After the burial the busses will ferry and drop off the mourners back to church or civic hall where the parked fifty or so cars will drive to the bereaved family’s place of residence.
Someone is worried about the bus costs. A contribution of about R2 or so per person collected by the bereaved family at the bus entrance will be more than “ubuntu”. Someone is worried about parked vehicle security; the bereaved family will have plans too.
This will be less traffic congestion; it will be business as usual on our confined routes, and a smile on the face of Funeral Directors who will meet their funeral commitments.
Future chances of everyone owning and driving a car to the cemetery are possible, and chances of our traffic coming to a dead standstill are possible too.
The same initiative can be employed to Kromdraai Cemetery forcing a convoy to utilise the national freeway which, when developing new extensions, local authorities faced national road agency heavy restrictions due to municipalities not being responsible to maintain them. Theirs was to construct roads leading to these extensions to evade convoys on national routes constructed for 120km speed limits.
The 2016 buzzword is local government “elections”. Whether in politics, church, business, school and sports administration, NGOs or even stokvels, you mention the word “elections”; eyes go red and wide open. It’s a surprise call out to half-asleep incumbents who think this would be the time never to be missed to secure a lucrative position albeit one’s competence, capacity and suitability.
The electorates will realise only very late that incompetent people were pushed in without debating their profiles or track records other than being comrades (distorted meaning) and possible chances of them being capable to deliver.
It is not the elected Councillor who fails to deliver but the community which fails to elect a Councillor who is not a work-seeker, opportunist, cheque collector, stokvel member or a lie factory operator. These are not derogatory statements but luckily self-uttered by elected Councillors through frustrations.

A challenge to you ambitious Councillors is, there are potholes all over eMalahleni City. Whether you move around the elite upper areas or squatter camps, you encounter decorative potholes. But there are no road burning tyres and rocks in upper elite suburbs, only around squatter camps or the so-called locations.
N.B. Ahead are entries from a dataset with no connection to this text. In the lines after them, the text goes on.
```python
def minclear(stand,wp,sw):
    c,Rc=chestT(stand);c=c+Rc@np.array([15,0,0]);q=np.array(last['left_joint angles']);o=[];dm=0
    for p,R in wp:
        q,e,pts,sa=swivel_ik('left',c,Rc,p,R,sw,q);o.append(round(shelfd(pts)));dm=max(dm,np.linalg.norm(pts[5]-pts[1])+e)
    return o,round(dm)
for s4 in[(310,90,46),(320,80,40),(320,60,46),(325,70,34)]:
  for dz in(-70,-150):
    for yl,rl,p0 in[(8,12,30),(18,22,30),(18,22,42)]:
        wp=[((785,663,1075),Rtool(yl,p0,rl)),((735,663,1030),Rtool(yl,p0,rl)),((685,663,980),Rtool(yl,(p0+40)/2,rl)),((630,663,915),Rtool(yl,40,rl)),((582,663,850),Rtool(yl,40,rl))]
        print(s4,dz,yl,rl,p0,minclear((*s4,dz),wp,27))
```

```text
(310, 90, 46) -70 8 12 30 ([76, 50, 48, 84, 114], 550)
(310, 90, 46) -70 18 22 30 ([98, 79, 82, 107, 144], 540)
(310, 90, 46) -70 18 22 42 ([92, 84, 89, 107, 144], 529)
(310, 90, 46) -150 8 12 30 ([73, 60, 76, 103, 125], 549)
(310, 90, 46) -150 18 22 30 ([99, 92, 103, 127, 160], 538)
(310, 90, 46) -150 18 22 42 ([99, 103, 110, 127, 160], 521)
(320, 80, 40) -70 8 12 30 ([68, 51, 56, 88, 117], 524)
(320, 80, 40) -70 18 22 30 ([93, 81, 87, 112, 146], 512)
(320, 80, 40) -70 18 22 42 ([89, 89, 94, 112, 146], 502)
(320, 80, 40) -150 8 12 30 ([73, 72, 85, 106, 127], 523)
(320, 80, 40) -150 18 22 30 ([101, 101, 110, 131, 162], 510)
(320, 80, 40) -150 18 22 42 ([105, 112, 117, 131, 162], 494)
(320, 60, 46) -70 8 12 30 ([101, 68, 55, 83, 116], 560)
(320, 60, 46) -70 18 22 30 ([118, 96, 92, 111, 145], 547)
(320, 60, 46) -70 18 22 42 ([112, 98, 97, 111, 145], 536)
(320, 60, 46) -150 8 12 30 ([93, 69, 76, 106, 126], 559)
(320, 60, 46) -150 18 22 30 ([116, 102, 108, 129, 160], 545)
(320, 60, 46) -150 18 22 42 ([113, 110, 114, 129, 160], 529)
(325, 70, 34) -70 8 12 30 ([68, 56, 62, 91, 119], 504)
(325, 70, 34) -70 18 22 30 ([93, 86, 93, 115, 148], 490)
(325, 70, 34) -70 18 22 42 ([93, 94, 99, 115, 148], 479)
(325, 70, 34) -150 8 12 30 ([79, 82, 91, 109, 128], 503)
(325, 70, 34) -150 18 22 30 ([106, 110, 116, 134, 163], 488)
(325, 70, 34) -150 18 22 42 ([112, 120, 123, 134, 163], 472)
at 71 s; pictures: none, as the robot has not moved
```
This critique eMalahleni community, fails itself by electing people who, within few days after elections crucify them as incompetent, heartless, myopic and political imbeciles to the total disappointment of Mpumalanga as a Province. The new Municipal Manager Mr. Janse van Vuuren sees this not as a job but a “calling”. What a premonition! Wish all were called.
In his 2015 Xmas message, the new Municipal Manager classifies eMalahleni as the economic capital of the Province only now. It’s a pity. It has been the business hub from time immemorial; unfortunately the administrators brought it down to its crawling knees and cannot match with new aggressive neighbouring towns.
2015 has seen eMalahleni business crushed, battered and crumbled from foundation of its big industries like Evraz Highveld, Vanchem, Samancor Group and the volatile coal mining sector whilst a new economic beehive swarm raises its attention just at the back yard of eMalahleni namely Kusile Power Station. Make no mistake, 2016 Recession is no more knocking at the door but kicking at the door.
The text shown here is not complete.